Amplify’s hardware and software divisions may not be in sync

Amplify is having a tough time competing with print and maybe an even harder time connecting its teams internally, according to a new story from Bloomberg.

Amplify Playtesting session in Dumbo. Middle school age students giving their first round of feedback for the night. Photo by Brady Dale

In a lengthy Bloomberg story about News Corp.’s Amplify, signs of problems are evident for Brooklyn’s largest tech company. In one part, the story describes a school district that bought iPads because the software the school district liked best wasn’t made for Android, even though Android tablets are the company’s big product.
Meanwhile, Amplify’s biggest client, a school district in North Carolina, which is leasing 17,000 Amplify tablets, isn’t using any of Amplify’s curriculum.
From Bloomberg:

Still, Greensboro isn’t using Amplify’s curriculum.
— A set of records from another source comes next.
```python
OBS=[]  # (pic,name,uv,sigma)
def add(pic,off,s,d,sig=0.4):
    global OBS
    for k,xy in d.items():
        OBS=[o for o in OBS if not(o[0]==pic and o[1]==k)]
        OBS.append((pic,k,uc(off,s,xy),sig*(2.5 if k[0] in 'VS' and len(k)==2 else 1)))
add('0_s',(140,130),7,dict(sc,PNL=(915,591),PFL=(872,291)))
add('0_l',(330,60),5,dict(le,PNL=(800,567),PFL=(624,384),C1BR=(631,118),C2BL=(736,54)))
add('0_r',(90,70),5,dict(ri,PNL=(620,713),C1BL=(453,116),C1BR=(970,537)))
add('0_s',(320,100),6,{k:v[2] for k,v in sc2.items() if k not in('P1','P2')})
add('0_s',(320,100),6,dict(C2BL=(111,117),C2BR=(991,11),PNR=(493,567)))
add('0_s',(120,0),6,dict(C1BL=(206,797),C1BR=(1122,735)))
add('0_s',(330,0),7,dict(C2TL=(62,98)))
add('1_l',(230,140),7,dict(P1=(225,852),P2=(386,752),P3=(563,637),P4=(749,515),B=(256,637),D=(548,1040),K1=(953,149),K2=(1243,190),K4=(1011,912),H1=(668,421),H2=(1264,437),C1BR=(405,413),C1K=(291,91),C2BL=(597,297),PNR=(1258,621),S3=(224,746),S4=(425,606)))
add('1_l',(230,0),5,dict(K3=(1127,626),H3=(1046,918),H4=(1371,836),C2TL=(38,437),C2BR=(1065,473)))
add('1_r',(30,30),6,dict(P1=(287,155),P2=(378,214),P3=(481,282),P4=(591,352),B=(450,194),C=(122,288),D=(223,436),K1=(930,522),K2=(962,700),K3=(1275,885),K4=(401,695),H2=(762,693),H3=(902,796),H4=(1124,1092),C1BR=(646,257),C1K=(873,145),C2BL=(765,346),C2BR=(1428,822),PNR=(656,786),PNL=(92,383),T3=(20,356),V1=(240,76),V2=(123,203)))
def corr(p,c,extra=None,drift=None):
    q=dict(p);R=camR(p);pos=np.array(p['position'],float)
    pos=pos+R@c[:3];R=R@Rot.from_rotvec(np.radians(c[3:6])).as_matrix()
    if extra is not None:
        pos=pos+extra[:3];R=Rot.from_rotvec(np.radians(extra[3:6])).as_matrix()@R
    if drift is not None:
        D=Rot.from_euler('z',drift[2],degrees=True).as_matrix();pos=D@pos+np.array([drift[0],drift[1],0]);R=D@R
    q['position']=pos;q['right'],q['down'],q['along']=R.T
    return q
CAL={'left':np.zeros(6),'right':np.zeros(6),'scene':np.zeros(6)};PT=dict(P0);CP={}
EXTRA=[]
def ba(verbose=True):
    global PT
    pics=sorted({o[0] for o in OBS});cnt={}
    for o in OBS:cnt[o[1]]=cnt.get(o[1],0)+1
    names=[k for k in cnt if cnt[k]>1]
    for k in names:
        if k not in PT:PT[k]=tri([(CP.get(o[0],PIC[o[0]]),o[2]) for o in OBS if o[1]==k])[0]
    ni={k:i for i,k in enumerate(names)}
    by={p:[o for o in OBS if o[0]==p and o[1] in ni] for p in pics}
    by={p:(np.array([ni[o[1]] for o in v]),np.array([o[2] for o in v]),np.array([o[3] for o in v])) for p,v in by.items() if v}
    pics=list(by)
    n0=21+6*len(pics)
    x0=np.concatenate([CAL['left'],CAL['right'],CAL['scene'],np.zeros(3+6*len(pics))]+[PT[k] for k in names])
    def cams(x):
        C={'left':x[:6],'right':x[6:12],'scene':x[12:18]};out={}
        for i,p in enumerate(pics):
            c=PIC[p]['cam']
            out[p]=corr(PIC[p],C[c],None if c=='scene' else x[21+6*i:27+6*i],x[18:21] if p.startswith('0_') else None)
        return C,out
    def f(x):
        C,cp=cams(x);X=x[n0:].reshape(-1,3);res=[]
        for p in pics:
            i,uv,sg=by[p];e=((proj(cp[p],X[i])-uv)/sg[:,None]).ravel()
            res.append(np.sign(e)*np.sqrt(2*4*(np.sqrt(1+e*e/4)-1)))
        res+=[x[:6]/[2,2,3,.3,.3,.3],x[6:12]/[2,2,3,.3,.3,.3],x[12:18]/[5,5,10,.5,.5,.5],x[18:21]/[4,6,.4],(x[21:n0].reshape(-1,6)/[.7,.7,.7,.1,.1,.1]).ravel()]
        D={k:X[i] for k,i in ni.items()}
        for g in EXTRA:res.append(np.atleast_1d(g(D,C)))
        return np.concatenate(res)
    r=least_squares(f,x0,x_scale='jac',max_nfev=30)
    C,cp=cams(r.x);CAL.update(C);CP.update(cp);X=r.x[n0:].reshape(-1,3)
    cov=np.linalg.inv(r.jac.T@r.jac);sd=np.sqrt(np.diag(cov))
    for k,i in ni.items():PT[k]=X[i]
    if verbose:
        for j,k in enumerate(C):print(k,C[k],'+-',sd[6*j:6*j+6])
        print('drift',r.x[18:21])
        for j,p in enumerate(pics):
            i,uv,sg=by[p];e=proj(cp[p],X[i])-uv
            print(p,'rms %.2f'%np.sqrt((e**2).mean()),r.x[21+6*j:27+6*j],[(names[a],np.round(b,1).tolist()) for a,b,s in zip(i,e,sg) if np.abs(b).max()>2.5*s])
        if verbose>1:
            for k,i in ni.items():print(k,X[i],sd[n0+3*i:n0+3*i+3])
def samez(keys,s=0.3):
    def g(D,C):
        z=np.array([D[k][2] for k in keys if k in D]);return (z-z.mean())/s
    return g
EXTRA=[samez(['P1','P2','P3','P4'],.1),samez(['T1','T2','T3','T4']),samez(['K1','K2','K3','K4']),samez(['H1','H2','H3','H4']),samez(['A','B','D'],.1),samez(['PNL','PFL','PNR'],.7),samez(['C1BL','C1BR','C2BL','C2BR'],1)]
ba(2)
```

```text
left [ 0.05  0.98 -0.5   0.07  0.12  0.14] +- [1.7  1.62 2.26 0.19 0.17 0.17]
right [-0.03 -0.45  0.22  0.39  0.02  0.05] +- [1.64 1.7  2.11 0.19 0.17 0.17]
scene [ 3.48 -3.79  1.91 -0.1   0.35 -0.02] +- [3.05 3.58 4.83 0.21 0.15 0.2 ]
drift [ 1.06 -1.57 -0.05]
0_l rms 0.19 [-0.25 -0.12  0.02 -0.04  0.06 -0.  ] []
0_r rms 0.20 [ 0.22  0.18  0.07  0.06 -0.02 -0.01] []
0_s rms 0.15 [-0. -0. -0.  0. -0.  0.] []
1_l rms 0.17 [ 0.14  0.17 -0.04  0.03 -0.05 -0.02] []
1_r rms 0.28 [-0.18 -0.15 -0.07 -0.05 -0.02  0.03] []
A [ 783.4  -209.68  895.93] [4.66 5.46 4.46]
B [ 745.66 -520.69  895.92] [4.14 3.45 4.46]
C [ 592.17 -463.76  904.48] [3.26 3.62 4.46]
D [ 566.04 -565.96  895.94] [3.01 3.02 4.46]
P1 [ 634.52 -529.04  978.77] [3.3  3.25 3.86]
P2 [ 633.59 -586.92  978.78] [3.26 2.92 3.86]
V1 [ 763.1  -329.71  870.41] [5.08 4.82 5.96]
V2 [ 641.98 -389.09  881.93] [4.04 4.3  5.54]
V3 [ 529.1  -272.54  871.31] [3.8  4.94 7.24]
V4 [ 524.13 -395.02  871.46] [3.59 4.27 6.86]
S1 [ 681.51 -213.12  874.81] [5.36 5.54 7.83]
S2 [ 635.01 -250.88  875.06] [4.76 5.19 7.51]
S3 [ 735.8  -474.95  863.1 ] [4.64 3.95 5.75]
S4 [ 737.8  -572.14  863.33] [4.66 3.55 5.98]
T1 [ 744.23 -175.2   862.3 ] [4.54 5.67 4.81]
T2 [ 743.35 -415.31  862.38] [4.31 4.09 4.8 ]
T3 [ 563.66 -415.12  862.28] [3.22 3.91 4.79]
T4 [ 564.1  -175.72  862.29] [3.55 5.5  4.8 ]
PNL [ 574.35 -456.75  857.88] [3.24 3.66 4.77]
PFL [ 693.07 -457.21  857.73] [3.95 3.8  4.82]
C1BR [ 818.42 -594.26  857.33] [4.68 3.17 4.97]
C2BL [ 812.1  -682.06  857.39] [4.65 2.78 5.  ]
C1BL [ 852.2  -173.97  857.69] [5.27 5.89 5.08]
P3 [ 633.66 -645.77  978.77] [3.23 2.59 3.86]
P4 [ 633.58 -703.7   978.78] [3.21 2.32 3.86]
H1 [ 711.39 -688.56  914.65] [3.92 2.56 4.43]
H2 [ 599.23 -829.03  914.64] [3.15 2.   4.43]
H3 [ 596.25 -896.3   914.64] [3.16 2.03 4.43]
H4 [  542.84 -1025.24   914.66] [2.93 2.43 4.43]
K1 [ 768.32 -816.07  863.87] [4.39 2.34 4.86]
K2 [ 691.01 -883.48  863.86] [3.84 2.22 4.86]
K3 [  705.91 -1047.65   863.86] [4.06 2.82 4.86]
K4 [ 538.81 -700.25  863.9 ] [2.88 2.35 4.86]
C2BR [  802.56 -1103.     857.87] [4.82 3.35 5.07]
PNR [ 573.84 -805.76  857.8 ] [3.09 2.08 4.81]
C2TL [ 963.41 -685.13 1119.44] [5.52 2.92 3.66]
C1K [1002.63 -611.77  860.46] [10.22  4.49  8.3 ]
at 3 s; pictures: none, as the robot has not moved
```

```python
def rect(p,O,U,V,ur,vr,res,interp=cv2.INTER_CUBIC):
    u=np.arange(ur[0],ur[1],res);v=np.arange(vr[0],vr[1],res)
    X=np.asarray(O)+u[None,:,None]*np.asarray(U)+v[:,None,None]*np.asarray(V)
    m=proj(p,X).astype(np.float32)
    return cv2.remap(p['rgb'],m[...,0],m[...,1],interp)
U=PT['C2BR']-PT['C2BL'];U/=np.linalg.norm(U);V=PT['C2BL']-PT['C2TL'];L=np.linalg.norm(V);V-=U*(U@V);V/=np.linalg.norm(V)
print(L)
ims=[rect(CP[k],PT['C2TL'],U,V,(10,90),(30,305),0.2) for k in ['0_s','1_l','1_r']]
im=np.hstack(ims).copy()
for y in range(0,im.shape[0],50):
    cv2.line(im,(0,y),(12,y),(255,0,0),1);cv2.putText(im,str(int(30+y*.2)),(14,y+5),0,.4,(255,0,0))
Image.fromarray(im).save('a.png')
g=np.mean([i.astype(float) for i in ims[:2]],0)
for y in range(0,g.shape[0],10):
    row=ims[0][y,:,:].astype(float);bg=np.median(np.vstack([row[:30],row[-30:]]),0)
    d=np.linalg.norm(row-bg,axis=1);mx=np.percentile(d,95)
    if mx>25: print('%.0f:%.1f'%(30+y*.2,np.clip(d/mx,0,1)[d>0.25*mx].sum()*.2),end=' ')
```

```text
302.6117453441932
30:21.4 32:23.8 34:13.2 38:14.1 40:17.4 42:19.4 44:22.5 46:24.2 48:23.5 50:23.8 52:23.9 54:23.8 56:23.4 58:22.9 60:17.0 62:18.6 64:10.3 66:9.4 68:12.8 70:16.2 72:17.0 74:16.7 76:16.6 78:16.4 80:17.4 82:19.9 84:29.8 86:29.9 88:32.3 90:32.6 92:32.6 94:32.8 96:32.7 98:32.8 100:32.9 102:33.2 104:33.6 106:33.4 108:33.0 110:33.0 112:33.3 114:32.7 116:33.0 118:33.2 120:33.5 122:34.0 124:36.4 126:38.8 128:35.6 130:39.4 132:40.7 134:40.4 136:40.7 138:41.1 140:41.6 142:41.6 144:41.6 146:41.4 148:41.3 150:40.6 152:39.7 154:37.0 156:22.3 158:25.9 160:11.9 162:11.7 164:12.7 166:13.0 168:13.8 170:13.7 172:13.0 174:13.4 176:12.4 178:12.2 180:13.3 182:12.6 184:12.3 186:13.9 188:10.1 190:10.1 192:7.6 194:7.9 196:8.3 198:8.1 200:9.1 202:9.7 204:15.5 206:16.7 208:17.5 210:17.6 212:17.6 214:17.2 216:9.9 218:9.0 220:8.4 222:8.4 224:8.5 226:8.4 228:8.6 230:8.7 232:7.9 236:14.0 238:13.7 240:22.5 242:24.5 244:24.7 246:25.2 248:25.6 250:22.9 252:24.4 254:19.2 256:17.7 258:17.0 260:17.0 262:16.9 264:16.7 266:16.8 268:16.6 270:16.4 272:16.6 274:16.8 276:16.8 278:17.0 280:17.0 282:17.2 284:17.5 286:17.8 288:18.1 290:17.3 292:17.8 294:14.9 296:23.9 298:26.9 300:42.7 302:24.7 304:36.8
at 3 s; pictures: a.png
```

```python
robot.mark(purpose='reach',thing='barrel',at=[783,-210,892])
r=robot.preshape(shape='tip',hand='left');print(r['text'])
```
It wasn’t ready when the tablets arrived in 2013. Amplify never tried to sell it there for this school year, according to Robin Britt, the district’s director of instructional technology.
“The left hand doesn’t necessarily talk to the right hand,” said Jocelyn Becoats, the district’s chief of curriculum. Becoats’s team has created its own curriculum that teachers can download to their Amplify tablets and then assign to students, she said. Hamilton said the district never put out a request for bids for a new curriculum.

In the story, the company’s chief, Joel Klein, said that edtech was always going to be a long-term bet.